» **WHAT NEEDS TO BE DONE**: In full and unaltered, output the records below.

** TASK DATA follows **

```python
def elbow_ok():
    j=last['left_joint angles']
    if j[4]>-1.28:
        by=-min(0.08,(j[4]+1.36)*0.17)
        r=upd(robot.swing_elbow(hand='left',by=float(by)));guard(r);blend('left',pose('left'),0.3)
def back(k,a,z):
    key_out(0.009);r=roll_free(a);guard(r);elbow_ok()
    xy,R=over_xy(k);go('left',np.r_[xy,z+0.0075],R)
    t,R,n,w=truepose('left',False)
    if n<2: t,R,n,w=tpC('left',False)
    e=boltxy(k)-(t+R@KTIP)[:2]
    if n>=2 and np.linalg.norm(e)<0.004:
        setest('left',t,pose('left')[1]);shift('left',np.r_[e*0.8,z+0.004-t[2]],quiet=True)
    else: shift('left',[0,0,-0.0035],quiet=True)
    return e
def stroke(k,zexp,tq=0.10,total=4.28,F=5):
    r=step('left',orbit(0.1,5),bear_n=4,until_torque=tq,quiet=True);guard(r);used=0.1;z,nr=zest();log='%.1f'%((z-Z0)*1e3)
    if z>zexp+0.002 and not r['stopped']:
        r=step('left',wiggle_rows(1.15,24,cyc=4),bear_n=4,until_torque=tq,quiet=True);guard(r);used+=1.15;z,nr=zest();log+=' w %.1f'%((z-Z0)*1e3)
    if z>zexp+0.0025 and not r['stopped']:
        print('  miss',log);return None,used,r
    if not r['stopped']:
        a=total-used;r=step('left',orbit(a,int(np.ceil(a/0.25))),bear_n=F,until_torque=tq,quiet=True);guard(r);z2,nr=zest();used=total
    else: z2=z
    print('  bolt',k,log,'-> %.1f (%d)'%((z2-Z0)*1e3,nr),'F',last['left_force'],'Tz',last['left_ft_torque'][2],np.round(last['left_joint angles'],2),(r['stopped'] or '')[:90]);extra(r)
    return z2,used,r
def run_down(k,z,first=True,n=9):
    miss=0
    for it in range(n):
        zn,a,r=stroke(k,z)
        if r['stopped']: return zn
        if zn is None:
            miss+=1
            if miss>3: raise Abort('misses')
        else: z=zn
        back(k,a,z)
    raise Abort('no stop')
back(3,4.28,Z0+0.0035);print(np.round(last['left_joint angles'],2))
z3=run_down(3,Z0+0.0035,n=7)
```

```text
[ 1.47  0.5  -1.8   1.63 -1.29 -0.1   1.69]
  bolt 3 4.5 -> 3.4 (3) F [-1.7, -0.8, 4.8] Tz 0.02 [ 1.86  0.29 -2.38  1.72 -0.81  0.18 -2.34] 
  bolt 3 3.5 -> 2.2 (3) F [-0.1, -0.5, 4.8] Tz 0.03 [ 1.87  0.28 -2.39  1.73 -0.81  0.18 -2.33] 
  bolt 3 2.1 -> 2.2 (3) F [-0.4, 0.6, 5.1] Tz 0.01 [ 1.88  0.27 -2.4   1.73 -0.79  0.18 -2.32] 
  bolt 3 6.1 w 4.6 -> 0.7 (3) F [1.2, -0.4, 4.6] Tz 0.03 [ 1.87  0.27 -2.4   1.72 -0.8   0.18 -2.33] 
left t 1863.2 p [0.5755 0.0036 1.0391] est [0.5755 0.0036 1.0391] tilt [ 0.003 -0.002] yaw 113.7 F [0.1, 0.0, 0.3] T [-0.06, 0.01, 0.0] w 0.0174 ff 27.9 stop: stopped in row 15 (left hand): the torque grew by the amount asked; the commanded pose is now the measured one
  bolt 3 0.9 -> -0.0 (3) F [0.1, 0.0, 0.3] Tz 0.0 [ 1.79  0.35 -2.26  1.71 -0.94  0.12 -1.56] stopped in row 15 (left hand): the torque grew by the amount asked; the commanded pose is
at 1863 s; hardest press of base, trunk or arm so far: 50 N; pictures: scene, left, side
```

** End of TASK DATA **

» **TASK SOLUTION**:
```python
def elbow_ok():
    j=last['left_joint angles']
    if j[4]>-1.28:
        by=-min(0.08,(j[4]+1.36)*0.17)
        r=upd(robot.swing_elbow(hand='left',by=float(by)));guard(r);blend('left',pose('left'),0.3)
def back(k,a,z):
    key_out(0.009);r=roll_free(a);guard(r);elbow_ok()
    xy,R=over_xy(k);go('left',np.r_[xy,z+0.0075],R)
    t,R,n,w=truepose('left',False)
    if n<2: t,R,n,w=tpC('left',False)
    e=boltxy(k)-(t+R@KTIP)[:2]
    if n>=2 and np.linalg.norm(e)<0.004:
        setest('left',t,pose('left')[1]);shift('left',np.r_[e*0.8,z+0.004-t[2]],quiet=True)
    else: shift('left',[0,0,-0.0035],quiet=True)
    return e
def stroke(k,zexp,tq=0.10,total=4.28,F=5):
    r=step('left',orbit(0.1,5),bear_n=4,until_torque=tq,quiet=True);guard(r);used=0.1;z,nr=zest();log='%.1f'%((z-Z0)*1e3)
    if z>zexp+0.002 and not r['stopped']:
        r=step('left',wiggle_rows(1.15,24,cyc=4),bear_n=4,until_torque=tq,quiet=True);guard(r);used+=1.15;z,nr=zest();log+=' w %.1f'%((z-Z0)*1e3)
    if z>zexp+0.0025 and not r['stopped']:
        print('  miss',log);return None,used,r
    if not r['stopped']:
        a=total-used;r=step('left',orbit(a,int(np.ceil(a/0.25))),bear_n=F,until_torque=tq,quiet=True);guard(r);z2,nr=zest();used=total
    else: z2=z
    print('  bolt',k,log,'-> %.1f (%d)'%((z2-Z0)*1e3,nr),'F',last['left_force'],'Tz',last['left_ft_torque'][2],np.round(last['left_joint angles'],2),(r['stopped'] or '')[:90]);extra(r)
    return z2,used,r
def run_down(k,z,first=True,n=9):
    miss=0
    for it in range(n):
        zn,a,r=stroke(k,z)
        if r['stopped']: return zn
        if zn is None:
            miss+=1
            if miss>3: raise Abort('misses')
        else: z=zn
        back(k,a,z)
    raise Abort('no stop')
back(3,4.28,Z0+0.0035);print(np.round(last['left_joint angles'],2))
z3=run_down(3,Z0+0.0035,n=7)
```

```text
[ 1.47  0.5  -1.8   1.63 -1.29 -0.1   1.69]
  bolt 3 4.5 -> 3.4 (3) F [-1.7, -0.8, 4.8] Tz 0.02 [ 1.86  0.29 -2.38  1.72 -0.81  0.18 -2.34] 
  bolt 3 3.5 -> 2.2 (3) F [-0.1, -0.5, 4.8] Tz 0.03 [ 1.87  0.28 -2.39  1.73 -0.81  0.18 -2.33] 
  bolt 3 2.1 -> 2.2 (3) F [-0.4, 0.6, 5.1] Tz 0.01 [ 1.88  0.27 -2.4   1.73 -0.79  0.18 -2.32] 
  bolt 3 6.1 w 4.6 -> 0.7 (3) F [1.2, -0.4, 4.6] Tz 0.03 [ 1.87  0.27 -2.4   1.72 -0.8   0.18 -2.33] 
left t 1863.2 p [0.5755 0.0036 1.0391] est [0.5755 0.0036 1.0391] tilt [ 0.003 -0.002] yaw 113.7 F [0.1, 0.0, 0.3] T [-0.06, 0.01, 0.0] w 0.0174 ff 27.9 stop: stopped in row 15 (left hand): the torque grew by the amount asked; the commanded pose is now the measured one
  bolt 3 0.9 -> -0.0 (3) F [0.1, 0.0, 0.3] Tz 0.0 [ 1.79  0.35 -2.26  1.71 -0.94  0.12 -1.56] stopped in row 15 (left hand): the torque grew by the amount asked; the commanded pose is
at 1863 s; hardest press of base, trunk or arm so far: 50 N; pictures: scene, left, side
```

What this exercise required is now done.